Между тем, слушая рассказ этот, я находился в каком-то безотчетном, полусонном состоянии, так что слова хозяйки мешались в разгоряченной голове моей с бывшими
31
прежде дорожными впечатлениями. Мне казалось, что будто все еще иду я по большой дороге, и рогатые вешки по-прежнему смотрят на меня, махая на прощанье как будто своими пожелтевшими ветвями, а звонкий голос бабы нестерпимо больно врезывался в уши мои с своей печальной историей про любимицу старшую дочь и про диковинный самовар. Страшно-мучительно было мне в это время сознавать свое бессилье, а баба все будто бежит за мной и все громче и жалостнее умоляет меня помочь ей пристроить к месту дочку ее ненаглядную. ‘Кормилец, кормилец ты мой,— будто бы вопит она,— барыне там в Москве какой-нибудь потолкуй про нее. Я тебя за это чаем сейчас напою…’

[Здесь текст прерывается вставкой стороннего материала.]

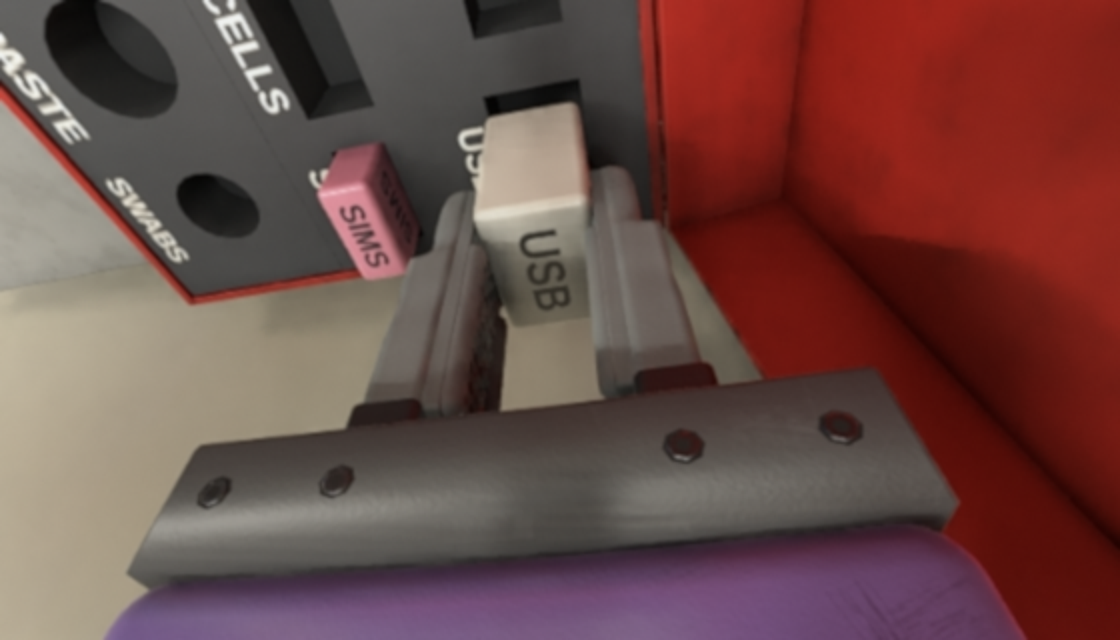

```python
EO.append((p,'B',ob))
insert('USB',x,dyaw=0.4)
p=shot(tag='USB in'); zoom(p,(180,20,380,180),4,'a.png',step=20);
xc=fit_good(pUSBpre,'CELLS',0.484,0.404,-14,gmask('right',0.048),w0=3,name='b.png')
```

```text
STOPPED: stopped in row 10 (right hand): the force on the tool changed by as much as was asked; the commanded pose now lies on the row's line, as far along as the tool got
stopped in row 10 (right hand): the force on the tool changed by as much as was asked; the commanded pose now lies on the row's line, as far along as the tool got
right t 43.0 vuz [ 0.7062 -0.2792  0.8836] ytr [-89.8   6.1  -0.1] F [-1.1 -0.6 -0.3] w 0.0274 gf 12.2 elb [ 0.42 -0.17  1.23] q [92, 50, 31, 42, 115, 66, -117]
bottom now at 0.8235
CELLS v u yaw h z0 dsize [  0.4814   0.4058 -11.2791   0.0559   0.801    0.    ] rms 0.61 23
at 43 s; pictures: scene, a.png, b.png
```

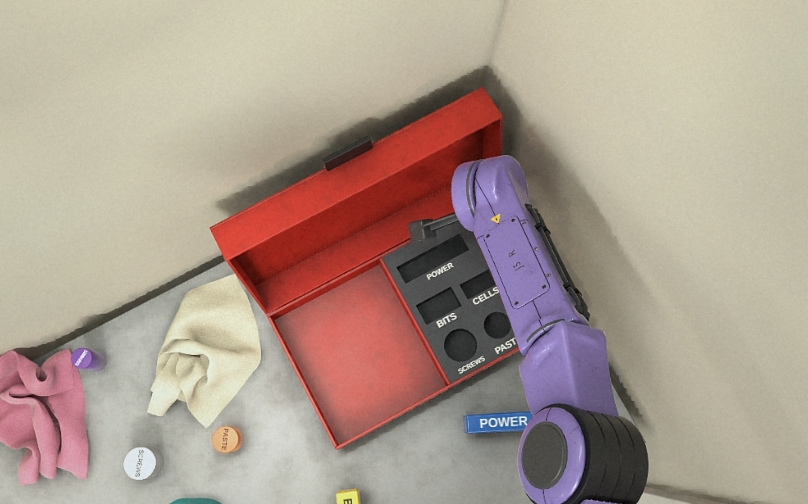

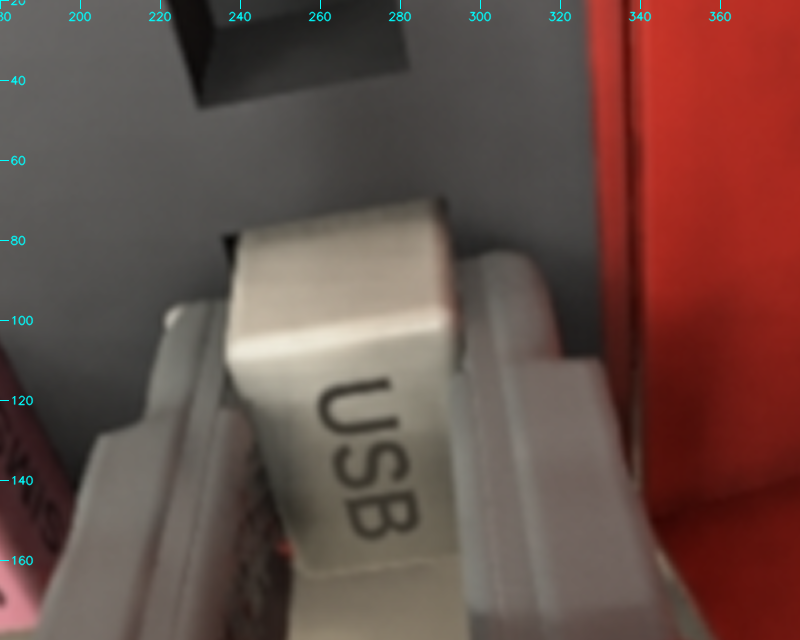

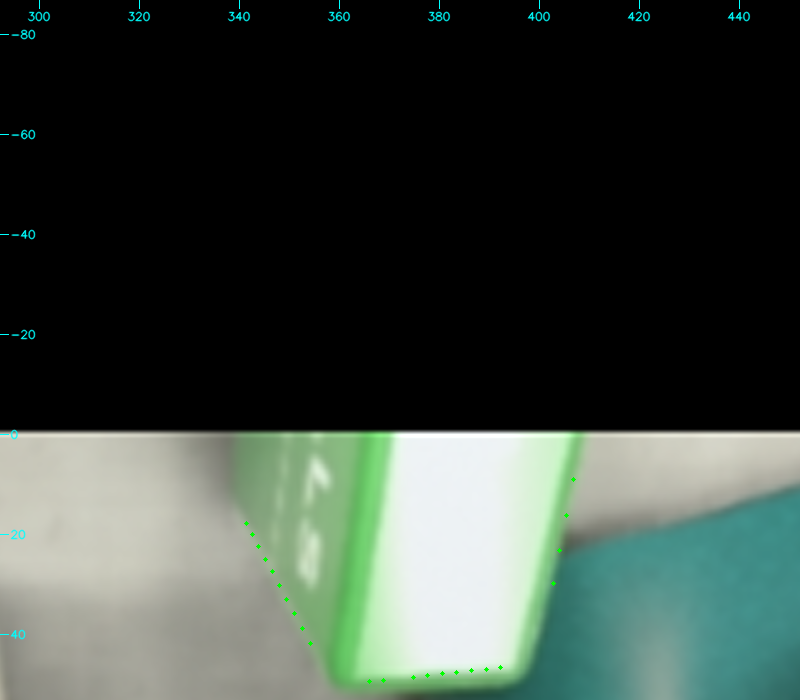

Потом виделось мне, что то место, за которым шел я в далекую столицу, получило какой-то уродливый, человеческий образ и побежало от меня со всех ног: я, говорит, боюсь тебя. Ты за мной, говорит, в Иерусалим ступай. Нам с тобой хорошо будет там. Сам я как будто соглашался с этим, потому, что живо представилась мне тогда картина самого крайнего на свете города, нарисованная хозяйкой, около которого одно только беспредельное небо да одни только шумные волны океана неведомого и нигде не описанного. Как убитый спал я, и самым страстным желанием горела душа моя — как можно скорее видеть это место, в котором так редким удается бывать…
II
Разбитый, умоляющий голос человека разбудил меня. Из клети, которая стояла на маленьком дворе, слышно было, как голос этот плутовски, но ласкательно говорил кому-то:
— За что я тебя люблю-то, плутина ты эдакая? Отчего ты никогда из старой головы-то моей не выходишь? Вить уж знаю: не кормилица ты мне, вить уж сколько я слышал, как это мать-то вам с сестрою советы дает — отца старого по шее от дома гнать,— пьяница, дескать! А вы бы с матерью-то посмотрели, каков я только человек есть. Я вот в степь, как ты таперича полагаешь, зачем хожу? Чему, чему смеешься-то? Ты погоди смеяться-то. Небось вот как отец-то клад там отроет, бочек эдак двенадцать с золотом, ну, с серебром хошь, так вы тогда рады будете… А таперича в три рта всякому трубите: тятька
32
наш пьяница, тятька наш, как парень какой малоумный, по ночам сети птицам на полях ставит,— да вить я и в степи-то про вас не забываю, все про вас думаю: а про тебя — душа вон сейчас выйди! — больше всех вспоминаю: эка, мол, какая у меня Параша разумница народилась!.. И вот ты слушай, Параша, хошь ты мне верь, хошь не верь, а я тебе вот что скажу: вчера на Наяновом бугре (знаешь, в соснечку-то?) в самую полночь клад я видал. Свечкой он, этта, да такой светлой, таким, этта, огнем разноцветным так и горит. Я к нему, а он взял с сосны-то дерев через пяток перелетел да и говорит мне (слышь?), человек ровно, и говорит: я, говорит, здесь лежу… Я было, этта, копать сейчас, да в Махонове (побери его притка лихая!) петух, стало быть, и закричи: а огонь-то возьми да стухни. Уж тут не до перепелов мне было: всю ночь продрожал, и вить как, я тебе скажу, устал, так ты не поверишь… Вот бы таперича, Параша, ты лихая девка была, если бы, значит, тово… У матери из сундука мне бы пятиалтынный сварганила. Да ты чему, чему смеешься, дура? На вино, думаешь, прошу? Глаза лопни, не на вино, а надо, значит, струмент такой купить — клад рыть. Эхма! Всю бы я тебя матёрьем самым что ни есть лучшим завернул. Наших, мол, знай!! Во, дескать, как мы расфуфынились!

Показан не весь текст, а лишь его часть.